Bio Dehydrators From The Past To The Present: Where Are They Used and How?

Published on
December 11, 2023
A brief look into the history of how bio dehydrators have been used around the world.

In the ongoing quest for sustainable waste management solutions, the evolution of bio dehydrators has emerged as a revolutionary step forward. These ingenious machines have transformed the way we handle food waste, offering an environmentally friendly alternative that addresses waste disposal challenges while creating a valuable resource in the form of organic fertiliser. Technological advancements over the years have allowed bio dehydrators to create circular economies in all settings from residential to large-scale commercial. 

The Origins of Bio Dehydrators
The concept of using dehydration technology to manage organic waste has a relatively short history. The first commercial food waste bio dehydrators were developed in the early 2000s. Early innovations in food dehydration focused primarily on preserving and storing food for extended periods. However, over time, researchers and environmentalists recognised the potential to repurpose this technology for waste reduction and sustainability.

Where Are they Being Used and How?
Food waste dehydrators are becoming increasingly popular in South Korea as a way to reduce waste and create new products from food scraps. In 2005, South Korea banned the landfilling of food waste, which led to the development of new technologies for waste management. Food waste dehydrators were one of these technologies and they are now being used by businesses, institutions and even households in South Korea. 

The Seoul Metropolitan Government has been promoting the use of food waste dehydrators in public spaces since 2013. The government has installed dehydrators in a number of public places, such as parks, community centres and apartment complexes. They are available for free to use and are becoming increasingly popular. In 2017, the Seoul Metropolitan Government estimated that food waste dehydrators had prevented the disposal of 1,200 tonnes of food waste.

The government is also promoting the use of food waste dehydrators in private homes. They have provided subsidies to help people purchase dehydrators, and have also provided information and education about the many benefits. As a result of these efforts, the use of food waste dehydrators in Korea is growing. In 2017, it was estimated that there were over 100,000 food waste dehydrators in use in Korea. 

In more recent history, benchtop dehydrators have expanded into other Asian countries, too. In January 2021, distributors began selling the machines in India, Thailand, Malaysia, Indonesia and Sri Lanka. The use of food waste dehydrators in these countries is a critical step towards a greener future, with Asia alone producing 50% of the world’s food waste. The advanced technology employed in the compact, 5L dehydrators make them perfect for residential use - particularly in Asian countries where other disposal strategies such as composting are unrealistic, given the many highly-congested urban areas.

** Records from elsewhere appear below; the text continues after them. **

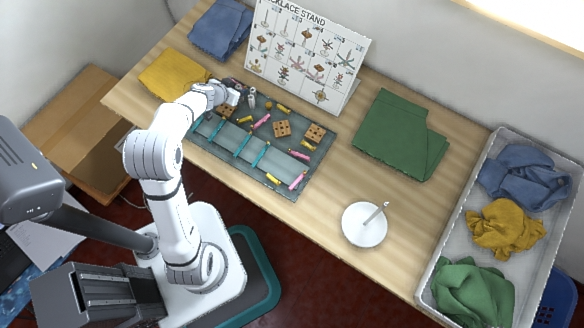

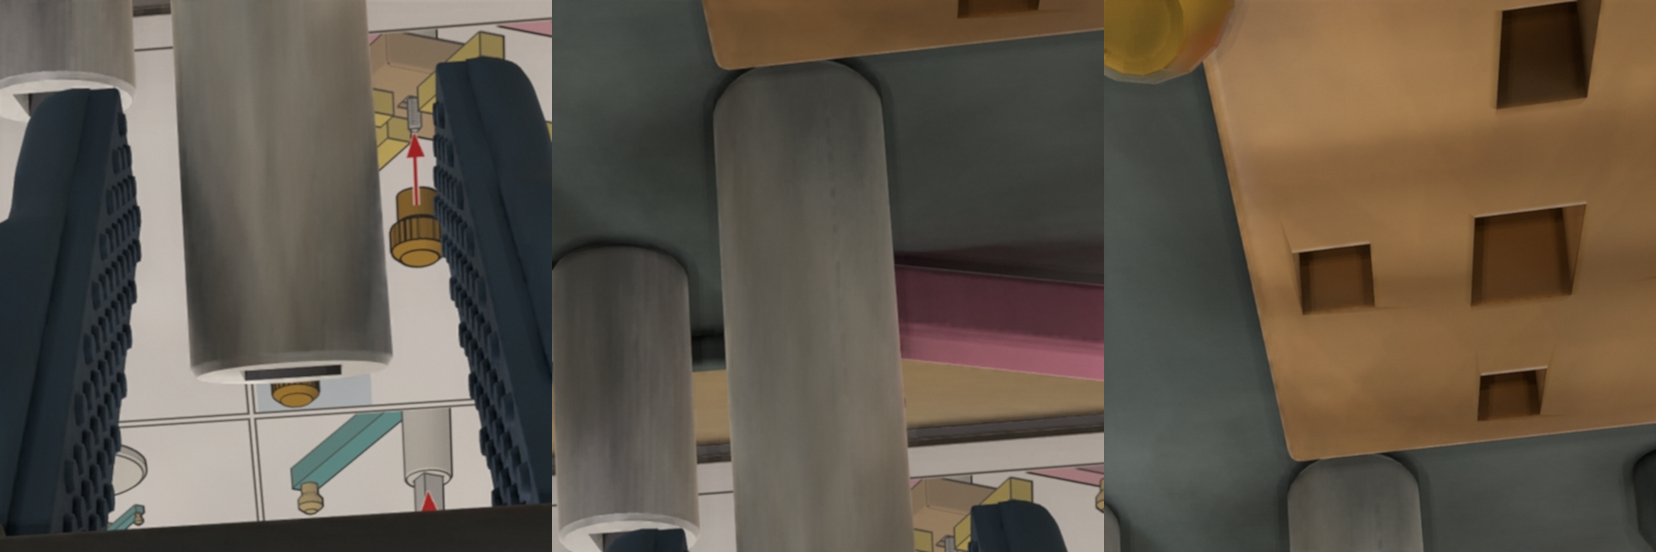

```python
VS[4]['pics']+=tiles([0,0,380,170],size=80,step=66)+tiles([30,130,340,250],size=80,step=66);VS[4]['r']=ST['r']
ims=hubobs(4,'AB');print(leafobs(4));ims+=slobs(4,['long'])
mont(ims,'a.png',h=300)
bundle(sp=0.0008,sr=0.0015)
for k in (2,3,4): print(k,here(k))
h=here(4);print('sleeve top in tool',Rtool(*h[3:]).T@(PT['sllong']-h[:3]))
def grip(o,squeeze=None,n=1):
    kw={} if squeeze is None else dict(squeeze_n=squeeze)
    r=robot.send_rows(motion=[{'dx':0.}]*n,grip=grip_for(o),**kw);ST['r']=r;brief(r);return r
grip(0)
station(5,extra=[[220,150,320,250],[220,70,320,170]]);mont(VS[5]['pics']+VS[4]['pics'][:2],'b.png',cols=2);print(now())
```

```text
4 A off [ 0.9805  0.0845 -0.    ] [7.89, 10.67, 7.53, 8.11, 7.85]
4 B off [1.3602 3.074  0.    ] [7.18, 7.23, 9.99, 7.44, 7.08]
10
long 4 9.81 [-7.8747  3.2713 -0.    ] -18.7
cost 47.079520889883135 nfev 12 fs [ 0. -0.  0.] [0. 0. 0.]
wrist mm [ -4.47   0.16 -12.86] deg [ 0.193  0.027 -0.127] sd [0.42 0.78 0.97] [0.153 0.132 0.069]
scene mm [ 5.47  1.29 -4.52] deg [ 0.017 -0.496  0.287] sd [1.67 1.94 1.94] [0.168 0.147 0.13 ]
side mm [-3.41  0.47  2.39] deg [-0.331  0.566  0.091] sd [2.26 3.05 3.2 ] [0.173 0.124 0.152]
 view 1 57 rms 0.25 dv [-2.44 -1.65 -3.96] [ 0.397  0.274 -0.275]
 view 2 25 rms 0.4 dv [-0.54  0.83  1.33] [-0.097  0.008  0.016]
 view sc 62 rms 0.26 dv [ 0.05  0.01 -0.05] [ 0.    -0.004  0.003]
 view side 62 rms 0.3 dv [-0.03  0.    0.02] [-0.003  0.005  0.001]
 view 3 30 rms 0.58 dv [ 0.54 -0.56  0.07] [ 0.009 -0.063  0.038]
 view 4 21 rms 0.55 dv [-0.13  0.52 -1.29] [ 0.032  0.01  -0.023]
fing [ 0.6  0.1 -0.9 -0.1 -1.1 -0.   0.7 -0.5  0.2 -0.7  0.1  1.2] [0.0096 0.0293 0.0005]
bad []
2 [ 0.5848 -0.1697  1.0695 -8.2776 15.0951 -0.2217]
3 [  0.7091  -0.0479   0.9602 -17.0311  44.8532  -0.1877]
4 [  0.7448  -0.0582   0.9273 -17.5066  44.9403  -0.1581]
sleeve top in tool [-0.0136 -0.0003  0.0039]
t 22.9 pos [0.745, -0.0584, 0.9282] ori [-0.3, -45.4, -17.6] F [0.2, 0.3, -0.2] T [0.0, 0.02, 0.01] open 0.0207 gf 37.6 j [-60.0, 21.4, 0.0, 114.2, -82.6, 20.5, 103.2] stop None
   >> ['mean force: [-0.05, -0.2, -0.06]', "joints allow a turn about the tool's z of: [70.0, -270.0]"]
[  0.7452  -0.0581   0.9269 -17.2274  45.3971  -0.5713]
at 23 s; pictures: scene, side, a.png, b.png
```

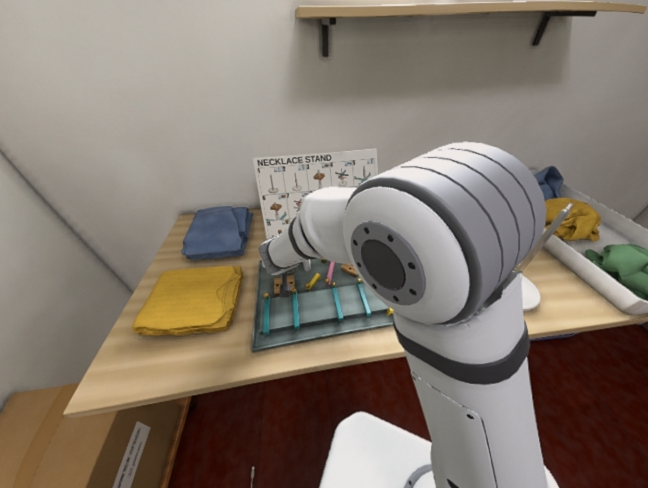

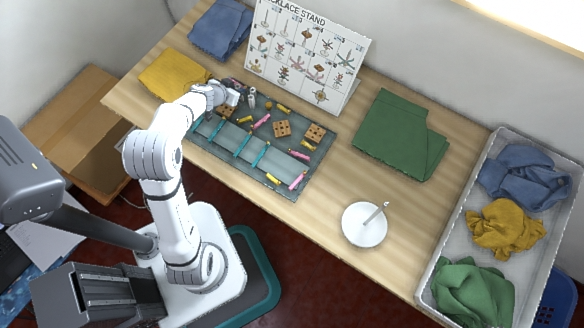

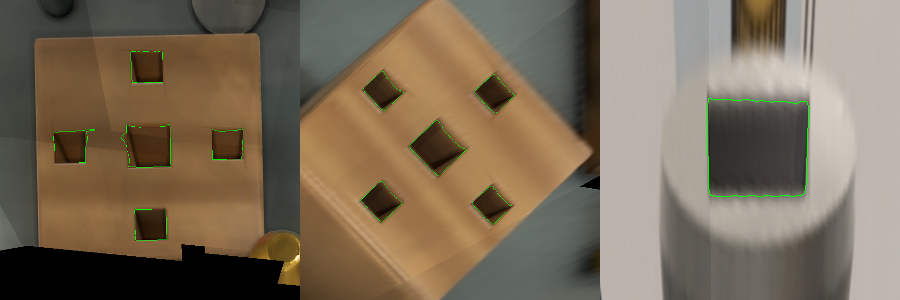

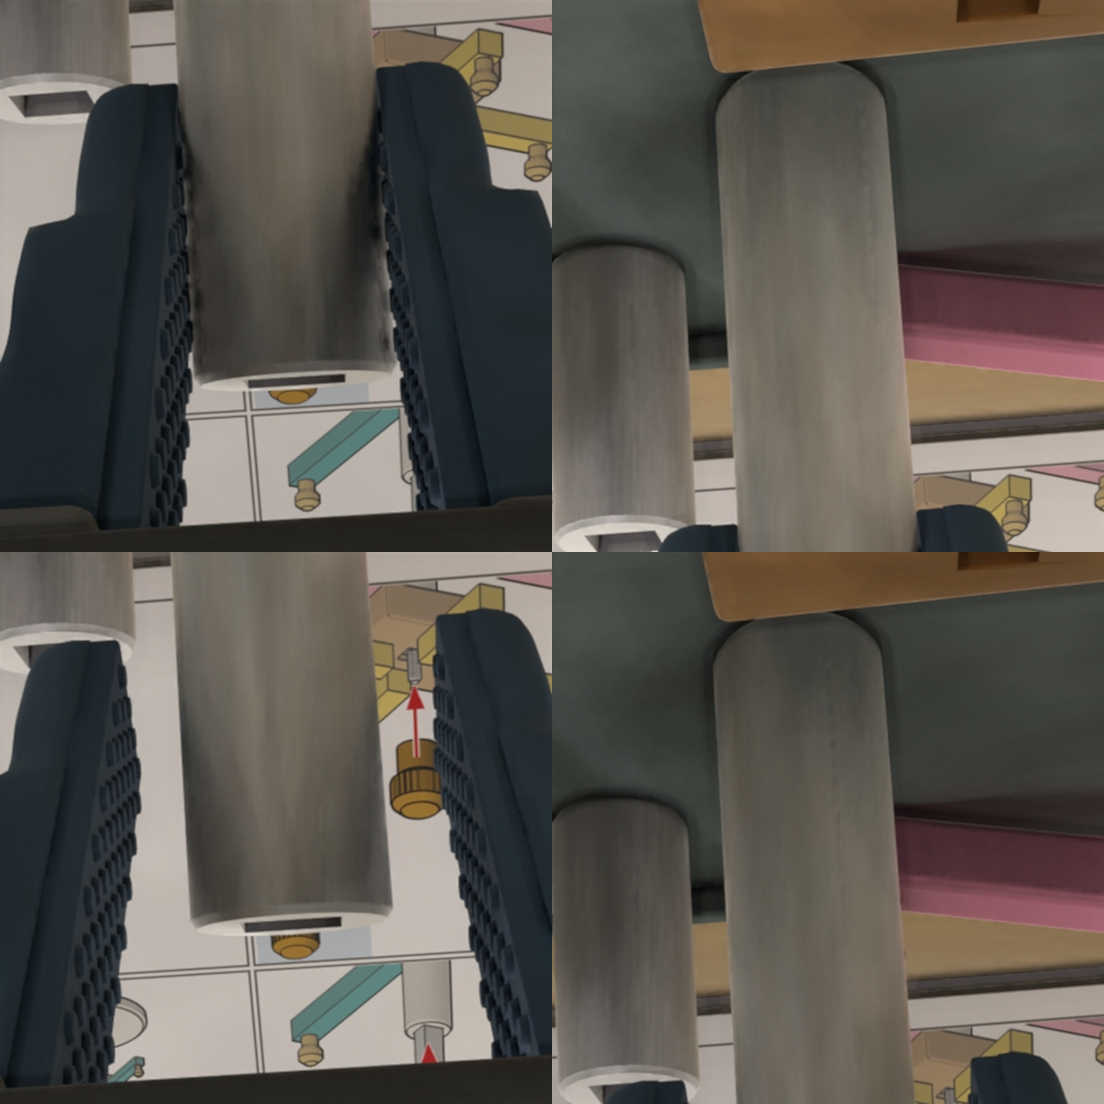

Other countries have also joined the movement towards more sustainable food waste disposal with bio dehydrators. Canada’s city of Nelson commenced a trial of bench-top dehydrators in 2020 which saw 151 residents participate. Over the course of the trial, an incredible 15 tonnes of food waste was processed and diverted from landfill. As a result of the trial’s overwhelming success, the city committed to purchasing a further 1,600 units to provide to households at no cost. If successful, this trial will then lead to all local residents of Nelson owning an Eco5 by 2024.

The use of bio dehydrators in Australia is also gaining serious momentum. Our range of advanced enrich360® dehydrators are becoming more popular in both commercial and residential settings. In Melbourne, six high-rise buildings have recently commenced a trial of the machines, allowing residents to redirect their food scraps from landfill and instead, transform them into a nutrient-rich fertiliser that is nourishing rooftop or community gardens.

In the food industry, these machines are utilised by restaurants, hotels, and catering services to process food scraps. Similarly, in the agricultural sector, bio dehydrators are becoming an integral component of modern farming practices. They are enabling Aussie farmers to transform food waste into organic fertilisers, enriching soil quality and enhancing crop yields. This closed-loop approach exemplifies the circular economy concept, where waste is transformed into resources that benefit other parts of the system.

The history of bio dehydrators for food waste reflects a journey of innovation and dedication to finding sustainable waste management solutions. From their early roots in food preservation to their current role in waste reduction and resource creation, these machines have transformed how we handle organic waste. With applications spanning industries and a mechanism grounded in scientific principles, bio dehydrators are pivotal in shaping a more environmentally conscious and sustainable future. As the adoption of bio dehydrators continues to grow across Australia and indeed the world, they stand as a testament to the power of innovation in addressing pressing environmental challenges.